Health care transformation

Expanded Scopes of Practice Improve Health Care Costs and Efficiencies

May 9, 2016

If Canada’s health care system is to operate at optimal efficiency without compromising on patient quality and access to care, reconfiguring the infrastructure of team-based health care will be at the heart of its transformation. Expanding the scope of practice of nonphysician health care professionals, such as nurse practitioners and pharmacists, is a practical solution to the ever-evolving, increasingly complex needs of patient groups and communities, as well rising health care costs. These changes will inevitably lead to vast improvements in care quality and efficiency, as well as greater fiscal sustainability.

Expanded Scopes of Practice in Canada

Expanded scope of practice (SoP) applies to health care professionals who take on a wider range of tasks that would be considered outside their traditional scope of practice. Two prominent Canadian examples of this are pharmacists and nurse practitioners. Although varying task authorizations exist across different Provinces, pharmacists are now able to initiate prescriptions for minor ailments and conditions, as well as inject drug, influenza, and travel vaccines, order and interpret lab tests, and adapt or change dosing for Schedule 1 drugs. Notably, Alberta is a leading example in regards to pharmacists’ expanded roles, having already approved and implemented every new scope of practice across the Province, while many others are still pending legislation and policy changes to accommodate implementation.

Significant gains have also been made in solidifying the role of the Nurse Practitioner (NP) – assessing, diagnosing, treating, and monitoring a wide range of health problems using an evidence-based approach. With the creation of North America’s first Nurse Practitioner-led clinics (NPLC), Ontario is leading the charge, with 25 NPLCs, in providing thousands of people with evidence-based care, specifically in underserved rural communities.

These breakthroughs in expanded scopes of practice are now trickling into other health professions, such as registered nurses (RNs), and Registered Practical Nurses (RPNs). Across Canada, only 61% of RNs claim they practice at the full scope of their qualifications and potential, leaving much room for improvement towards better utilization of health care human resources, and delivering more efficient, accessible care for the patients who desperately need it.

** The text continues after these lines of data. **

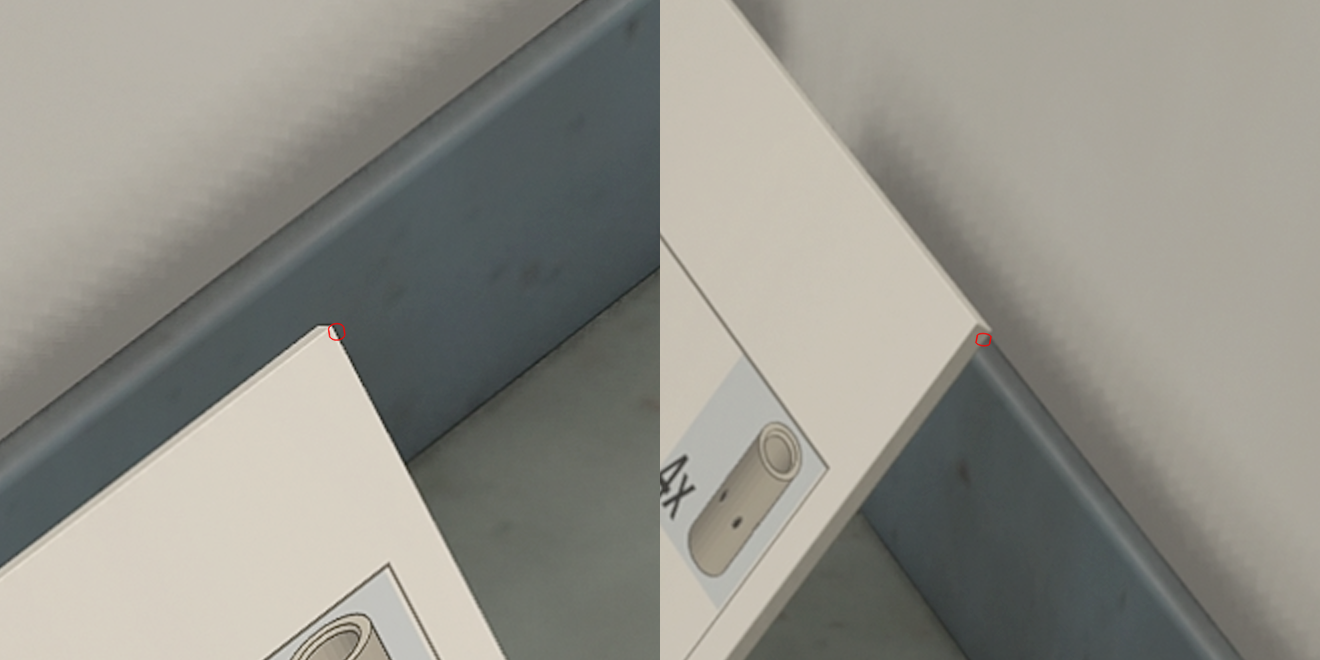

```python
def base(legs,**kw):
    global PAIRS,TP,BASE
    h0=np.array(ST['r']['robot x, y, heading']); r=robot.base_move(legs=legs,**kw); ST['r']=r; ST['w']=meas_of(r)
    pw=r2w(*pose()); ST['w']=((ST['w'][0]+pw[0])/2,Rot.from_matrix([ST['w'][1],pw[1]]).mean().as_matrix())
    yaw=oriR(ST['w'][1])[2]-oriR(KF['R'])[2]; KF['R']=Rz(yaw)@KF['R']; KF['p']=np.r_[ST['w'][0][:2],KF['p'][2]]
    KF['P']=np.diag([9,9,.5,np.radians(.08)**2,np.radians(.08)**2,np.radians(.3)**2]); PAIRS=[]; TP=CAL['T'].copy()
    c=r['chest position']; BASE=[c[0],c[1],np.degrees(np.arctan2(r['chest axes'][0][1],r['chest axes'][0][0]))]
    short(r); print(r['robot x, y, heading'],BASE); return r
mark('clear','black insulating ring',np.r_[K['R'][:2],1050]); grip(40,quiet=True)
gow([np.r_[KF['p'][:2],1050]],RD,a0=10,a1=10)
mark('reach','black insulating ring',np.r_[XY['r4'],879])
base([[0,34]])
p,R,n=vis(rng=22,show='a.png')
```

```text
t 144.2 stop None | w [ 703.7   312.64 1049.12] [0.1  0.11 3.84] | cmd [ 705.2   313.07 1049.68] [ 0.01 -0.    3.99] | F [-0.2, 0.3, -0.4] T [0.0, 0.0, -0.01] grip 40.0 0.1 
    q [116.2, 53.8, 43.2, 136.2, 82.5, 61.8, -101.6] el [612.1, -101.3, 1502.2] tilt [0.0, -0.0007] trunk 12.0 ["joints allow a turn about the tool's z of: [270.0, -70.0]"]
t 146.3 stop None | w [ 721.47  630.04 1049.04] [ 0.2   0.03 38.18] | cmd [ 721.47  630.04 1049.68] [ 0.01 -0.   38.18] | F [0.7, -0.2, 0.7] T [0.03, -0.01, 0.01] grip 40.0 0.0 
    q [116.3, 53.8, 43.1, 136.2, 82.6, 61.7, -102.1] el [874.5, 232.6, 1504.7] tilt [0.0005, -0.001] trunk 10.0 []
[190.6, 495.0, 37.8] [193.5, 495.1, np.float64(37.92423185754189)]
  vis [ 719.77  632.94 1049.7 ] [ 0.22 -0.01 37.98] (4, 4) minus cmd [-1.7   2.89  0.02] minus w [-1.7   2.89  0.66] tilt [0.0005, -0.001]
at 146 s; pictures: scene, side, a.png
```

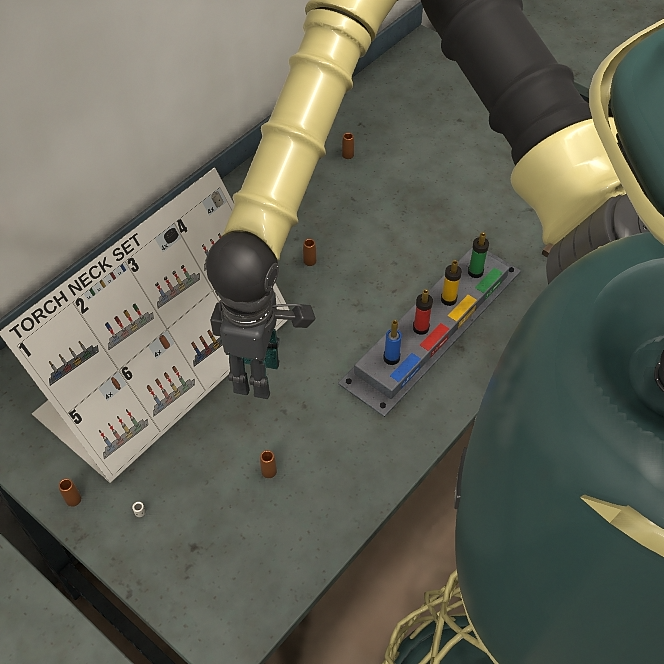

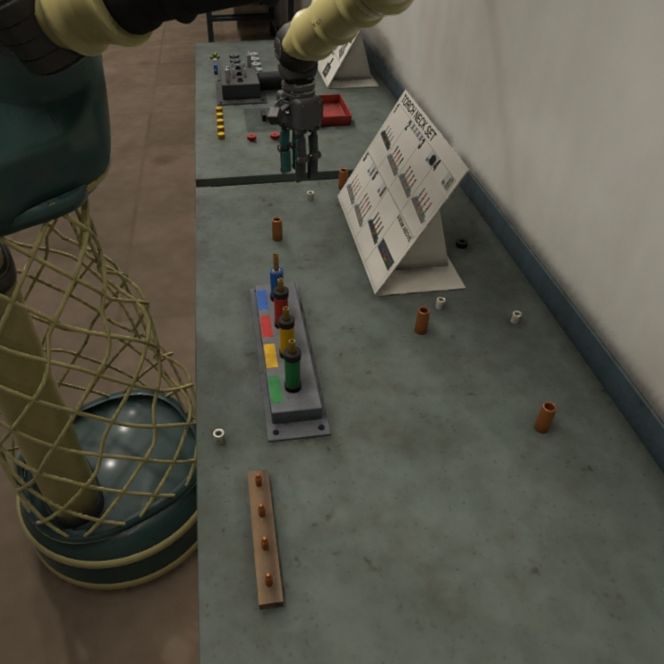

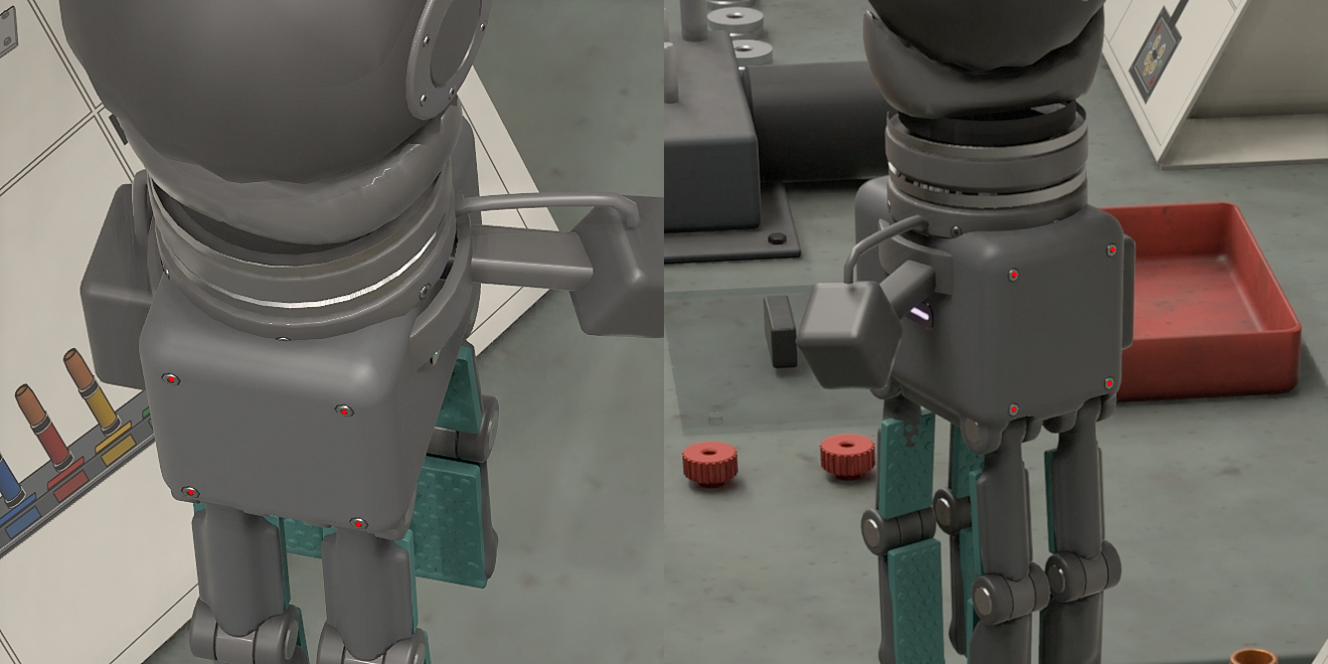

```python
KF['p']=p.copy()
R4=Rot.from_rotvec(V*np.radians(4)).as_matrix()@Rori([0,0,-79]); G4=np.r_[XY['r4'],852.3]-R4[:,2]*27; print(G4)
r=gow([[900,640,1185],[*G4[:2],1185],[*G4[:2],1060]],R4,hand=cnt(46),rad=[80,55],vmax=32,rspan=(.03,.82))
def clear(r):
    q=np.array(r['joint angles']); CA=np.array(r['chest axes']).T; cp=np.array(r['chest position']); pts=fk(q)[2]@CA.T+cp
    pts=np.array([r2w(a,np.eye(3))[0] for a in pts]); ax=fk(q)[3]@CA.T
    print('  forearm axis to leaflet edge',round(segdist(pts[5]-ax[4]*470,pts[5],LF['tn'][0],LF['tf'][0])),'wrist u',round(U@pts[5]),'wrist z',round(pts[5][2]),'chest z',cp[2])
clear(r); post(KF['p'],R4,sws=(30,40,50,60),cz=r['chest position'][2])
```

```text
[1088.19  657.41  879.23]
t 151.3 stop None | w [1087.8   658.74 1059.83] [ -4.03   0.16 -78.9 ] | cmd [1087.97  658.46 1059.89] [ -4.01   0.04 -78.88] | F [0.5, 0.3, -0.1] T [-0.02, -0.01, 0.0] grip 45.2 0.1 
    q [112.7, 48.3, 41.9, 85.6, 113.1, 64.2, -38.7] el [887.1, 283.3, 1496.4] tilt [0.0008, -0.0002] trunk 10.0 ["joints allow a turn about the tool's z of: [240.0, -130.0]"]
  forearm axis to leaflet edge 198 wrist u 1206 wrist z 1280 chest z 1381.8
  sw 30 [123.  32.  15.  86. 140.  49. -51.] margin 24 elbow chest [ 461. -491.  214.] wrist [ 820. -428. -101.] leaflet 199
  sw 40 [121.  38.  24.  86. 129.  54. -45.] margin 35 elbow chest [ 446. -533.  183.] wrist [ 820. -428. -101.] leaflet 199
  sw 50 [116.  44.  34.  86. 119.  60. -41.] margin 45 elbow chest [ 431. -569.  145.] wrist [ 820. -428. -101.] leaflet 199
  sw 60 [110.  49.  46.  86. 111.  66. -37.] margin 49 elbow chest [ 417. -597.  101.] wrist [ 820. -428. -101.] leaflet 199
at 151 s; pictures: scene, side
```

Alleviate rising health care costs

According to a 2015 report by the Canadian Institute of Health Information (CIHI), Canada stands in 5th out of the 29 nations comprising the Organization for Economic Co-operation and Development (OECD), in overall health care expenditures. Totalling nearly 10.7% of GDP. Canada spends $4,569 per person on health care – a stark increase from the OECD average of $3,566 per person.

Canada’s traditional fee-for-service and global health care funding model was sufficient when majority of the services were done by physicians, however, alternative forms funding are necessary to facilitate changes occurring in provider infrastructure. Currently, 15.5% of Canada’s health care budget is allocated for physician fees, but, with focus shifting towards activity and quality-based funding models, this incentivizes collaboration among physicians and other health care professionals to achieve greater patient outcomes. Expanding scopes of practice for NPs and pharmacists, for example, help reduce health care costs by distributing work to more affordable practitioners. Nonphysician health professionals account for approximately 1.8% of total health expenditure per capita.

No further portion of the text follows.